There are basically two things left to be decided from a logistical standpoint: (a) who gets to participate and (b) where the games will be played. I'm intentionally ignoring/deferring the issues of selection format and revenue distribution since I'm assuming* the exact details of those can be hammered out after the basic infrastructure is in place; keep in mind that this thing won't be starting until after the 2014 season.

Anyway, this first item is from CBS Sports and basically just confirms what was being reported a few weeks back about the affiliated-bowls-as-hosts plan:
Commissioners in the process of molding the first major-college football playoff are leaning toward floating bowl sites for the semifinal games.

In fact, the predetermined rotation of semifinal sites in the bowls was described as a “non-starter” to CBSSports.com. There are still discussions over the sites of the entire three-game playoff (in or outside of bowls), but there seems to be a growing consensus that the bowls will at least host the semifinals. ...

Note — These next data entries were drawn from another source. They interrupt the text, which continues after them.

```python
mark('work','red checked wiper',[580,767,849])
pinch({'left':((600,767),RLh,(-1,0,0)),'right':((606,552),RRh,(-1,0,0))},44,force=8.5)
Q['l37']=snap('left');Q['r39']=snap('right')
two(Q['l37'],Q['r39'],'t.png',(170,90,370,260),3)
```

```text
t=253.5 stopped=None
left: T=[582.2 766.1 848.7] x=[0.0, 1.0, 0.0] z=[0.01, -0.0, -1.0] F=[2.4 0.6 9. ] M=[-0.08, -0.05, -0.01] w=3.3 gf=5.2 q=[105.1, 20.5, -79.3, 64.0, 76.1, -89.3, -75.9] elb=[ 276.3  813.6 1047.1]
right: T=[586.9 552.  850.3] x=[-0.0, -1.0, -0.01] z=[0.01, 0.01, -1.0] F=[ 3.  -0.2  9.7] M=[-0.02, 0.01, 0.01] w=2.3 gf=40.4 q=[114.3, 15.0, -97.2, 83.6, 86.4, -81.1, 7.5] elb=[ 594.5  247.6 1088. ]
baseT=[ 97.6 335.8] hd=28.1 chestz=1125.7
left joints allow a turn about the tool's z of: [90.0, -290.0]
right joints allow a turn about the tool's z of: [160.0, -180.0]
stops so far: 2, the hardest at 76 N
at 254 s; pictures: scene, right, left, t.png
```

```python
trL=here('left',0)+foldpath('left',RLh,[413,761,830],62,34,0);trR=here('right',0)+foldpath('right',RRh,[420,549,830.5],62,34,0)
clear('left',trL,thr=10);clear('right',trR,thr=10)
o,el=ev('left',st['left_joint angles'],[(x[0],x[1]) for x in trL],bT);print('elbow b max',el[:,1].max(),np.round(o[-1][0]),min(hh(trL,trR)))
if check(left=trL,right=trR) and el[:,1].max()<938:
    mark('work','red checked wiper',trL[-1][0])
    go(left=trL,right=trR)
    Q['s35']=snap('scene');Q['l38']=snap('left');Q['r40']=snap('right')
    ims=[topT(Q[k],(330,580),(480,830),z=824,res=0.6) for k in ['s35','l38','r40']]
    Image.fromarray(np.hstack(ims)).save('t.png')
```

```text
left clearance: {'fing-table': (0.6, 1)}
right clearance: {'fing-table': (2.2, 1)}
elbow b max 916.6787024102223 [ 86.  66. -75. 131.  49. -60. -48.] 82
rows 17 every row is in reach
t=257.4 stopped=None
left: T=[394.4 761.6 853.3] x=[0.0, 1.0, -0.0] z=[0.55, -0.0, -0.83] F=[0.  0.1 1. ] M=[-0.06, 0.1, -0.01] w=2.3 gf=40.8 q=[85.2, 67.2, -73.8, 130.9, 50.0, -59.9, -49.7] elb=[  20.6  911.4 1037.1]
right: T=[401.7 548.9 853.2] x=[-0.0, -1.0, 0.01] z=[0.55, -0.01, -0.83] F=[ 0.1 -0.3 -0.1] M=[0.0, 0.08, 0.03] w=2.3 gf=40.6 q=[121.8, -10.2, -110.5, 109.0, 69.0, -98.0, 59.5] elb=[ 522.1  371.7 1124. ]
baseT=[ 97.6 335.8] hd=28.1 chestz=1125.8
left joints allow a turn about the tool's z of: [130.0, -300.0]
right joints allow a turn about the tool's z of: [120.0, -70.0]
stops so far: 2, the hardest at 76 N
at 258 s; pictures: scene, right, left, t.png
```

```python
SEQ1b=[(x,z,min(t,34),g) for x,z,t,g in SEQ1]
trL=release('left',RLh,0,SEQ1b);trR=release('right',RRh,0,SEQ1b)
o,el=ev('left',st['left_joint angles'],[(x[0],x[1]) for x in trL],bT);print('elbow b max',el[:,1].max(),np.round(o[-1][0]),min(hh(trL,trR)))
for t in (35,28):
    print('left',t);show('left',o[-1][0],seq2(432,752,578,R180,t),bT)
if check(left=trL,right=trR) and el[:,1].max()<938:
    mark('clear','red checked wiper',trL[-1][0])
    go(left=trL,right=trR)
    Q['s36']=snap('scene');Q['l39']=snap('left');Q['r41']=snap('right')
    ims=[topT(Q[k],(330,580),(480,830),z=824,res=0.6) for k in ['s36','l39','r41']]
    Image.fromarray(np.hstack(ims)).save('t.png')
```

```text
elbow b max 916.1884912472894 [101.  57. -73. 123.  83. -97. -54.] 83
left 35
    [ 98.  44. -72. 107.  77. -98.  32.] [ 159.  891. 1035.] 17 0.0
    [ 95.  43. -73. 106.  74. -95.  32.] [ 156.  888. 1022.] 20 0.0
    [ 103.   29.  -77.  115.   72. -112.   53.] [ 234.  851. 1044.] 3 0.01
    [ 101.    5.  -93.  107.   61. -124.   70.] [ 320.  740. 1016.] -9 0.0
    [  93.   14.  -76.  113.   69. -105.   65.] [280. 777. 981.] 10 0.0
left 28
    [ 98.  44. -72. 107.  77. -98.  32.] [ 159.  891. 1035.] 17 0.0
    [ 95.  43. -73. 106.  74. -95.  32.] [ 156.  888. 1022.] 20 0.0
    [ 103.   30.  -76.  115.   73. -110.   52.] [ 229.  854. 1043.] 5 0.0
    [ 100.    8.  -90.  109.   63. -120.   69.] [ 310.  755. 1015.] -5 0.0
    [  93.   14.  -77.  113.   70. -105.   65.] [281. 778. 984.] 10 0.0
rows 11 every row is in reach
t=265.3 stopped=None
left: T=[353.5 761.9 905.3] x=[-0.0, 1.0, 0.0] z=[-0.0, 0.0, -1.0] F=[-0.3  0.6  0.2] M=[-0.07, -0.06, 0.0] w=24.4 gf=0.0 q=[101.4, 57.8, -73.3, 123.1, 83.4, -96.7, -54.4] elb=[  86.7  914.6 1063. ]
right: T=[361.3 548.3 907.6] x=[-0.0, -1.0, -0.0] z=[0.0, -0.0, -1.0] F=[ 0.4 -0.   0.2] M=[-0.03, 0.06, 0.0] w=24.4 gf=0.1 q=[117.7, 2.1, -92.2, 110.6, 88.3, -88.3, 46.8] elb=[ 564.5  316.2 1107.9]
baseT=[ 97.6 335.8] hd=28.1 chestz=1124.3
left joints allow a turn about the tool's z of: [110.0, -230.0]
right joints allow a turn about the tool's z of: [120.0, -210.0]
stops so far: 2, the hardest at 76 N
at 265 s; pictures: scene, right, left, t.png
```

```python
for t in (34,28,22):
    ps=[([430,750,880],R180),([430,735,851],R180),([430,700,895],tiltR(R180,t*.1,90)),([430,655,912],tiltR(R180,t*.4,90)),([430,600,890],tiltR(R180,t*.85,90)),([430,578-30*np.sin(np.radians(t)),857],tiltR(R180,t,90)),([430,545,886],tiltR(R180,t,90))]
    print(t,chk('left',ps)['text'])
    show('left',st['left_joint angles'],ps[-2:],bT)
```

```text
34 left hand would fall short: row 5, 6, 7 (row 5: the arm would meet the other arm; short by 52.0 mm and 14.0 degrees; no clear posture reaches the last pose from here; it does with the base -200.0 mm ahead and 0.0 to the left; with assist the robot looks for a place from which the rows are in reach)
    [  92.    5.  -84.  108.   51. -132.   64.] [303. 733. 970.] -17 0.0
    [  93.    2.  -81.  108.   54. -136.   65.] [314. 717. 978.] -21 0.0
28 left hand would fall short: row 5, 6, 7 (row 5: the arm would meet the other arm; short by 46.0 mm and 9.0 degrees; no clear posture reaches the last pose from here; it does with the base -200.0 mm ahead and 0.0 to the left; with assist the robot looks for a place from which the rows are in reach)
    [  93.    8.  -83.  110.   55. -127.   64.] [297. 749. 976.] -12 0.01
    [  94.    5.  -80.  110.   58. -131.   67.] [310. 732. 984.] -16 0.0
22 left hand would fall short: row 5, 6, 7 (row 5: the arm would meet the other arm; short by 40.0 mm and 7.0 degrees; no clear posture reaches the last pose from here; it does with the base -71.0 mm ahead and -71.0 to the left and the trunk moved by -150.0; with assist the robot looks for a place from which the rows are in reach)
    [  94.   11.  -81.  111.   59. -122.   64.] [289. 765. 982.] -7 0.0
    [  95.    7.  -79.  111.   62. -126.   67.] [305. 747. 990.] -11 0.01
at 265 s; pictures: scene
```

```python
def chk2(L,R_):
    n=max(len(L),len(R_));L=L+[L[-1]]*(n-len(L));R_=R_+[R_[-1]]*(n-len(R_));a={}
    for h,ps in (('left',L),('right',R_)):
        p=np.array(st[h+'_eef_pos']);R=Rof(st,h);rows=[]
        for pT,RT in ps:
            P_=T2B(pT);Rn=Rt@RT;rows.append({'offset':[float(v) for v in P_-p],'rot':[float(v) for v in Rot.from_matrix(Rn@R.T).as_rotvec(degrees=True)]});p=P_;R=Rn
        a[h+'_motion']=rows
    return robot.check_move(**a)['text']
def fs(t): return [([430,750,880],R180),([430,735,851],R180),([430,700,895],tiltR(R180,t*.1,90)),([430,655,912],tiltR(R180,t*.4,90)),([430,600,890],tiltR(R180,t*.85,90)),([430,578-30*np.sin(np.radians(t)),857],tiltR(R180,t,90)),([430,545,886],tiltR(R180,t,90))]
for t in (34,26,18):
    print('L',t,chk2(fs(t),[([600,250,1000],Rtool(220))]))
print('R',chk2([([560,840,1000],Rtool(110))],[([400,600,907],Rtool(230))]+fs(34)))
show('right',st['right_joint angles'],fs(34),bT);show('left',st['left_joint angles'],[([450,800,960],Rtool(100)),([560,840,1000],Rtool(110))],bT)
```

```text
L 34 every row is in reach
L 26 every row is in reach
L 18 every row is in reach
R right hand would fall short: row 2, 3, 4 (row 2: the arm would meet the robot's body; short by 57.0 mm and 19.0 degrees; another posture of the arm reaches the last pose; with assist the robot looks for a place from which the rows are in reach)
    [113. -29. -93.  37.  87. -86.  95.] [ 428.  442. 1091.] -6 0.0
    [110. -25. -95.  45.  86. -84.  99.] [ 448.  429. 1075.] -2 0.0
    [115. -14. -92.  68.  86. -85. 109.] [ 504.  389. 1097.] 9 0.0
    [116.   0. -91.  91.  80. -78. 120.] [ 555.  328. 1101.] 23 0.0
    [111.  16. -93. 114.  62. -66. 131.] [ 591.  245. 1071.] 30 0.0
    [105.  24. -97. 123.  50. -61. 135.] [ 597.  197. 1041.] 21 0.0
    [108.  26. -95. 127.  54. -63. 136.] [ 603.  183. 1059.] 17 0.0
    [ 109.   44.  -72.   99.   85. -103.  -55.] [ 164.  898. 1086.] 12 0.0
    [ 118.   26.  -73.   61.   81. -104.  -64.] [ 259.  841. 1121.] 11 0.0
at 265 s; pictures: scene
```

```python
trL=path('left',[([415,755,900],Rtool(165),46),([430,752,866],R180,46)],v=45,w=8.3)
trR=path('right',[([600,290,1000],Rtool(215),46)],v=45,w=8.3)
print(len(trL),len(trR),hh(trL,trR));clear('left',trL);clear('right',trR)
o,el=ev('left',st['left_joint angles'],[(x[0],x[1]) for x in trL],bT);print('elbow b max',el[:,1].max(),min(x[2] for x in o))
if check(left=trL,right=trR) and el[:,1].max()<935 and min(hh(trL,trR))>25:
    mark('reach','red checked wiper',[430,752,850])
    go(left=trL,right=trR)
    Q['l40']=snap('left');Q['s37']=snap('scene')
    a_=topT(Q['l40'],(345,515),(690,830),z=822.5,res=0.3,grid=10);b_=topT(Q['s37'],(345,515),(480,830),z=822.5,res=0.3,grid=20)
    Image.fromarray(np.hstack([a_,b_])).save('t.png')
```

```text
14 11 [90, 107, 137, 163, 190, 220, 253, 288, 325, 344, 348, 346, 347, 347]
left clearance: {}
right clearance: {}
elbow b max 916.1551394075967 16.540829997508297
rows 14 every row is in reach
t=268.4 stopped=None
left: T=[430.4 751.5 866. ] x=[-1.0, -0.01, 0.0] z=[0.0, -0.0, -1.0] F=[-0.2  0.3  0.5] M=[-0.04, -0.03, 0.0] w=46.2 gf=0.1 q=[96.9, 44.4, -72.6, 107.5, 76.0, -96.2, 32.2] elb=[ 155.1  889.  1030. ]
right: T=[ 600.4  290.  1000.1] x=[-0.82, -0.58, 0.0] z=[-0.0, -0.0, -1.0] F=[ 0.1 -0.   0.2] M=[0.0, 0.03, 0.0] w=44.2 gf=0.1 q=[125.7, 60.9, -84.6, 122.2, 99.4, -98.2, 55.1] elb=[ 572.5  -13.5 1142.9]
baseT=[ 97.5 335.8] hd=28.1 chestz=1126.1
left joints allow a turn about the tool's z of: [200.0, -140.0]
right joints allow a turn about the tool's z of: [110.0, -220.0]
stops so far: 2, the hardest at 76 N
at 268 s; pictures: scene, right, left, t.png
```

(The conference commissioners) do not want the No. 1 and No. 2 seeds having to “go on the road” in the semifinals. In other words, if the Sugar Bowl were anchored in advance to be a semifinal site, it would be possible that a No. 4 seed – say, LSU – would have the home-field advantage playing the No. 1-seeded opponent in the Superdome.
Brian at MGoBlog had the perfect reaction to that last sentence:
I have this crazy good idea for how to fix this: play the games on campus.
Lol yes. If only. But yeah, there seems to be a consensus about the semifinal sites: The two top seeds will "host" at their affiliated BCS bowls. Everybody seems to be on board with this even though it will undoubtedly result in the Big Ten champ "hosting" USC in the Rose Bowl at some point in the near future. Insert Jim Delany joke here

Speaking of the Rose Bowl, there were some rumblings last week from Larry Scott about a plus-one ...
"I'd say before Friday that idea of a plus-one didn't have much traction, but I think the announcement (of the Champions Bowl is) a game-changer," Scott said. "We're pretty far down the path on four-team playoff options, but given the very positive reaction to what the SEC and Big 12 have done, it's possible that (a plus-one) could get some traction."
... that horrified me because of the potential to erase whatever progress had been made on the straight-up-bracket plan. I really have no interest in a plus-one; there are just too many possible scenarios in which there are still more than two title-game-worthy teams after the BCS bowls. See: last year, when the LSU/Alabama/Oklahoma State thing almost definitely wouldn't have been resolved via the bowls since they all would have been split up because of tie-ins, or any year that featured an undefeated Boise/TCU/Utah playing somebody outside the top five. No thanks.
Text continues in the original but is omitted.